Night Gallery is pleased to present a new body of work by Elaine Stocki, on view in our North Gallery chapel viewing room through June 15th. Stocki made her new paintings (all 2024) while in residence at the Sharpe-Walentas Studio Program, Brooklyn, NY, which named her a 2023-4 awardee.
The paintings expand the artist’s ongoing explorations of materiality, abstraction, color, and form, which were at the heart of her previous solo shows with the gallery: Wild Braid (2023) and The Absolute Trick (2021).
Stocki’s process-based paintings explore the interwoven nature of creation and destruction, beauty and decay. These dualities find their corollary in her deconstruction and reassembly of textile materials. Stocki references assemblage, Abstract Expressionism, craft traditions, and Color Field painting as she manipulates her central forms and their surrounds. Braids, taking their cue from poet Stanley Kunitz’s “wild braid of creation,” are a recurring motif throughout Stocki’s recent work; in her new series, the artist wraps her tondos with plaited canvas and painted denim.
In a 2023 review of Stocki’s work for the journal AEQAI, Joshua Beckelhimer wrote: “Stocki highlights the vexed relationships between nature, bodies, and power by deceptively organizing them.” The artist’s titles and hues connote earth and sky, ice and bog, while her forms betray the very physical, human endeavors of their making and unmaking: painting, tearing, wrapping, braiding, and tying.
For the artist, canvas, linen, and velvet are skins that can be stretched and manipulated. Wound and stretched around the frame of the tondo, the canvas skin extends and expands the life of the painting. The Shelter, for example, is divided into four quadrants with references to the four seasons and the four “humors” of medieval understandings of the body. The central “X” symbol is employed as both a warning and reminder of the mortality imbued within the beauty of the work.

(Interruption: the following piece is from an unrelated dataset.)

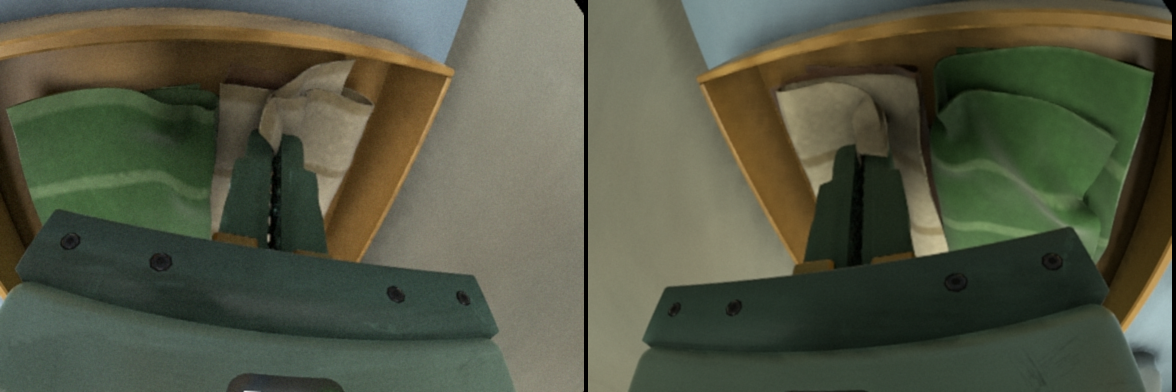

When two disparate materials meet in Stocki’s paintings, puckering and tension results. This is especially evident in the sole square work in the new series: In Spinal, velvet strains as it meets the central “spine” of the painting. Tight stitching and loose threads coalesce as the artist herself negotiates between painterly control and release.
Elaine Stocki (b. 1979, Winnipeg, Canada) holds degrees in both Chemistry and Fine Art from the University of Manitoba and an MFA from Yale University. She has exhibited at Art Gallery of Ontario (AGO), Toronto, Canada; Deutsche Guggenheim, Berlin, Germany; Night Gallery, Los Angeles, CA; Cadet Capela, Paris, France; Nicelle Beauchene Gallery, New York, NY; the Philadelphia Museum of Art, Philadelphia, PA; and Thomas Erben Gallery, New York, NY, among others. Her work has been reviewed in Border Crossings Magazine, The New Yorker, The New York Times, and others. In 2019, Stocki's first monograph was published by SKIRA Paris on the occasion of a ten year survey of her work at the Canadian Cultural Centre, Paris, France. Her work is included in the permanent collections of the Los Angeles County Museum of Art (LACMA), Los Angeles, CA and the Philadelphia Museum of Art, Philadelphia, PA. She is a 2023-4 Sharpe-Walentas Studio Program Awardee, New York, NY. Stocki lives and works in Los Angeles, CA.